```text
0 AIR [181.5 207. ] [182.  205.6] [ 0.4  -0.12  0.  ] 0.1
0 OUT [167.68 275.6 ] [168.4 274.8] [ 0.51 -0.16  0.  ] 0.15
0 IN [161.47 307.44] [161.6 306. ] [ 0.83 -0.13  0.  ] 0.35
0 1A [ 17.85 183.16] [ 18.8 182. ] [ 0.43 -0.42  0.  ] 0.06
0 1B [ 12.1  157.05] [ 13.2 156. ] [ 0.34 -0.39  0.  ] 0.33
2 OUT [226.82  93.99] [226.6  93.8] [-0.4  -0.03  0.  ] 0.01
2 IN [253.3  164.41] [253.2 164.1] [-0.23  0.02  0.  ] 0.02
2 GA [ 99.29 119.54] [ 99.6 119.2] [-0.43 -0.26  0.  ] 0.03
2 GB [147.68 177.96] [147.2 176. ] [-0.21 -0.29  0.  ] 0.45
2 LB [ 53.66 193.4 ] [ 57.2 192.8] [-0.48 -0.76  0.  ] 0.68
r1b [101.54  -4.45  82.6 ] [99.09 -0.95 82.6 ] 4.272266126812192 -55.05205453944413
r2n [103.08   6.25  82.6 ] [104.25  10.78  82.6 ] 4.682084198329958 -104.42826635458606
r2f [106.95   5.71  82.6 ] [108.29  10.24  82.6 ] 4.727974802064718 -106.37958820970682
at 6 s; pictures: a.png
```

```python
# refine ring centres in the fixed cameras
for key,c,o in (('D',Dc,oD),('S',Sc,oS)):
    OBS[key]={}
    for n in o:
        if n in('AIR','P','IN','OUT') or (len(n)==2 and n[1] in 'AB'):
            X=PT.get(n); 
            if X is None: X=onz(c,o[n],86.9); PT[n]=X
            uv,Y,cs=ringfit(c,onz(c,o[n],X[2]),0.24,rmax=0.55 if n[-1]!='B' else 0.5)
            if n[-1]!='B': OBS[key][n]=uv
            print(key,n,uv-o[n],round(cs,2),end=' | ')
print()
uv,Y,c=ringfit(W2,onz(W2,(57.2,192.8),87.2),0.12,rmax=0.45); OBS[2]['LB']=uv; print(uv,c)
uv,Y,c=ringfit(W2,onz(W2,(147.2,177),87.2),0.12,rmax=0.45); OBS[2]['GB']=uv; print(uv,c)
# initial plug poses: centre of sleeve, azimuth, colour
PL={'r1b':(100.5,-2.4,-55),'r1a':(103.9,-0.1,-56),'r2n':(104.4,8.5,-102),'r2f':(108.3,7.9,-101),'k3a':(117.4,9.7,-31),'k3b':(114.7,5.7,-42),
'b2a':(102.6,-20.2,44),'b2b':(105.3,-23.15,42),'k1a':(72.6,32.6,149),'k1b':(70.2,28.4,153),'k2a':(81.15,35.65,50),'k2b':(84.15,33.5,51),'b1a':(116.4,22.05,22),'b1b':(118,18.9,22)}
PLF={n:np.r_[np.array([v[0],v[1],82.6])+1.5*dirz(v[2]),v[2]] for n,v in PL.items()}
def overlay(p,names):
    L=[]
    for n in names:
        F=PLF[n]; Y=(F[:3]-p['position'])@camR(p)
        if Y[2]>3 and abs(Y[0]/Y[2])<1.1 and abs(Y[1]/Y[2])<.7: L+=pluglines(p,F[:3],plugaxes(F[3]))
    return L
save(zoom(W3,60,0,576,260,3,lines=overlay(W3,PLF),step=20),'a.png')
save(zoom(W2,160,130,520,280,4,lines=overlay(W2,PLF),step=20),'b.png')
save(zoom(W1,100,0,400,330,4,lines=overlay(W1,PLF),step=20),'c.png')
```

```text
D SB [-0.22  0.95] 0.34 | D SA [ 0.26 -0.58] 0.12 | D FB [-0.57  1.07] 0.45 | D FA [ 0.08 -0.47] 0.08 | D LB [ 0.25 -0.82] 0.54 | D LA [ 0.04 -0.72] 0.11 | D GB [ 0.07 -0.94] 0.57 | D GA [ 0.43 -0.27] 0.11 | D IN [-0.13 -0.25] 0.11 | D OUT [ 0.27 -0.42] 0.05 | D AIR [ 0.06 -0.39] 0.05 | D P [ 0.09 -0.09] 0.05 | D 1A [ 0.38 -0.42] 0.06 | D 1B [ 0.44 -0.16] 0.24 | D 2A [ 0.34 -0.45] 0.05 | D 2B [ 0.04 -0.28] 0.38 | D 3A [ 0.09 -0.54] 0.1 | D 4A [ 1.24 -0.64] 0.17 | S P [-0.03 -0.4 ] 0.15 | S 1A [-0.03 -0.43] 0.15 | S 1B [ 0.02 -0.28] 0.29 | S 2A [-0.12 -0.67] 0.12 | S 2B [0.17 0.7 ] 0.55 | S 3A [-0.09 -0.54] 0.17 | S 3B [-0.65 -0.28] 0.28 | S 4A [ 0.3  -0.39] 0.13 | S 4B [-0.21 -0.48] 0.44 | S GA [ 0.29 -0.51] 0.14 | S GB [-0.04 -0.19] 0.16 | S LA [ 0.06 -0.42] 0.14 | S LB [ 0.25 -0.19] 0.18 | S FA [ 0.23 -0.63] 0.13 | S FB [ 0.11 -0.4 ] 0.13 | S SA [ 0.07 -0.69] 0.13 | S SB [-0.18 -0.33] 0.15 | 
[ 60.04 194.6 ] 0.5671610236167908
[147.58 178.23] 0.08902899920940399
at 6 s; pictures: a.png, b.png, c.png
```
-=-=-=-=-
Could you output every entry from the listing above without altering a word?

```text
0 AIR [181.5 207. ] [182.  205.6] [ 0.4  -0.12  0.  ] 0.1
0 OUT [167.68 275.6 ] [168.4 274.8] [ 0.51 -0.16  0.  ] 0.15
0 IN [161.47 307.44] [161.6 306. ] [ 0.83 -0.13  0.  ] 0.35
0 1A [ 17.85 183.16] [ 18.8 182. ] [ 0.43 -0.42  0.  ] 0.06
0 1B [ 12.1  157.05] [ 13.2 156. ] [ 0.34 -0.39  0.  ] 0.33
2 OUT [226.82  93.99] [226.6  93.8] [-0.4  -0.03  0.  ] 0.01
2 IN [253.3  164.41] [253.2 164.1] [-0.23  0.02  0.  ] 0.02
2 GA [ 99.29 119.54] [ 99.6 119.2] [-0.43 -0.26  0.  ] 0.03
2 GB [147.68 177.96] [147.2 176. ] [-0.21 -0.29  0.  ] 0.45
2 LB [ 53.66 193.4 ] [ 57.2 192.8] [-0.48 -0.76  0.  ] 0.68
r1b [101.54  -4.45  82.6 ] [99.09 -0.95 82.6 ] 4.272266126812192 -55.05205453944413
r2n [103.08   6.25  82.6 ] [104.25  10.78  82.6 ] 4.682084198329958 -104.42826635458606
r2f [106.95   5.71  82.6 ] [108.29  10.24  82.6 ] 4.727974802064718 -106.37958820970682
at 6 s; pictures: a.png
```

```python
# refine ring centres in the fixed cameras
for key,c,o in (('D',Dc,oD),('S',Sc,oS)):
    OBS[key]={}
    for n in o:
        if n in('AIR','P','IN','OUT') or (len(n)==2 and n[1] in 'AB'):
            X=PT.get(n); 
            if X is None: X=onz(c,o[n],86.9); PT[n]=X
            uv,Y,cs=ringfit(c,onz(c,o[n],X[2]),0.24,rmax=0.55 if n[-1]!='B' else 0.5)
            if n[-1]!='B': OBS[key][n]=uv
            print(key,n,uv-o[n],round(cs,2),end=' | ')
print()
uv,Y,c=ringfit(W2,onz(W2,(57.2,192.8),87.2),0.12,rmax=0.45); OBS[2]['LB']=uv; print(uv,c)
uv,Y,c=ringfit(W2,onz(W2,(147.2,177),87.2),0.12,rmax=0.45); OBS[2]['GB']=uv; print(uv,c)
# initial plug poses: centre of sleeve, azimuth, colour
PL={'r1b':(100.5,-2.4,-55),'r1a':(103.9,-0.1,-56),'r2n':(104.4,8.5,-102),'r2f':(108.3,7.9,-101),'k3a':(117.4,9.7,-31),'k3b':(114.7,5.7,-42),
'b2a':(102.6,-20.2,44),'b2b':(105.3,-23.15,42),'k1a':(72.6,32.6,149),'k1b':(70.2,28.4,153),'k2a':(81.15,35.65,50),'k2b':(84.15,33.5,51),'b1a':(116.4,22.05,22),'b1b':(118,18.9,22)}
PLF={n:np.r_[np.array([v[0],v[1],82.6])+1.5*dirz(v[2]),v[2]] for n,v in PL.items()}
def overlay(p,names):
    L=[]
    for n in names:
        F=PLF[n]; Y=(F[:3]-p['position'])@camR(p)
        if Y[2]>3 and abs(Y[0]/Y[2])<1.1 and abs(Y[1]/Y[2])<.7: L+=pluglines(p,F[:3],plugaxes(F[3]))
    return L
save(zoom(W3,60,0,576,260,3,lines=overlay(W3,PLF),step=20),'a.png')
save(zoom(W2,160,130,520,280,4,lines=overlay(W2,PLF),step=20),'b.png')
save(zoom(W1,100,0,400,330,4,lines=overlay(W1,PLF),step=20),'c.png')
```

```text
D SB [-0.22  0.95] 0.34 | D SA [ 0.26 -0.58] 0.12 | D FB [-0.57  1.07] 0.45 | D FA [ 0.08 -0.47] 0.08 | D LB [ 0.25 -0.82] 0.54 | D LA [ 0.04 -0.72] 0.11 | D GB [ 0.07 -0.94] 0.57 | D GA [ 0.43 -0.27] 0.11 | D IN [-0.13 -0.25] 0.11 | D OUT [ 0.27 -0.42] 0.05 | D AIR [ 0.06 -0.39] 0.05 | D P [ 0.09 -0.09] 0.05 | D 1A [ 0.38 -0.42] 0.06 | D 1B [ 0.44 -0.16] 0.24 | D 2A [ 0.34 -0.45] 0.05 | D 2B [ 0.04 -0.28] 0.38 | D 3A [ 0.09 -0.54] 0.1 | D 4A [ 1.24 -0.64] 0.17 | S P [-0.03 -0.4 ] 0.15 | S 1A [-0.03 -0.43] 0.15 | S 1B [ 0.02 -0.28] 0.29 | S 2A [-0.12 -0.67] 0.12 | S 2B [0.17 0.7 ] 0.55 | S 3A [-0.09 -0.54] 0.17 | S 3B [-0.65 -0.28] 0.28 | S 4A [ 0.3  -0.39] 0.13 | S 4B [-0.21 -0.48] 0.44 | S GA [ 0.29 -0.51] 0.14 | S GB [-0.04 -0.19] 0.16 | S LA [ 0.06 -0.42] 0.14 | S LB [ 0.25 -0.19] 0.18 | S FA [ 0.23 -0.63] 0.13 | S FB [ 0.11 -0.4 ] 0.13 | S SA [ 0.07 -0.69] 0.13 | S SB [-0.18 -0.33] 0.15 | 
[ 60.04 194.6 ] 0.5671610236167908
[147.58 178.23] 0.08902899920940399
at 6 s; pictures: a.png, b.png, c.png
```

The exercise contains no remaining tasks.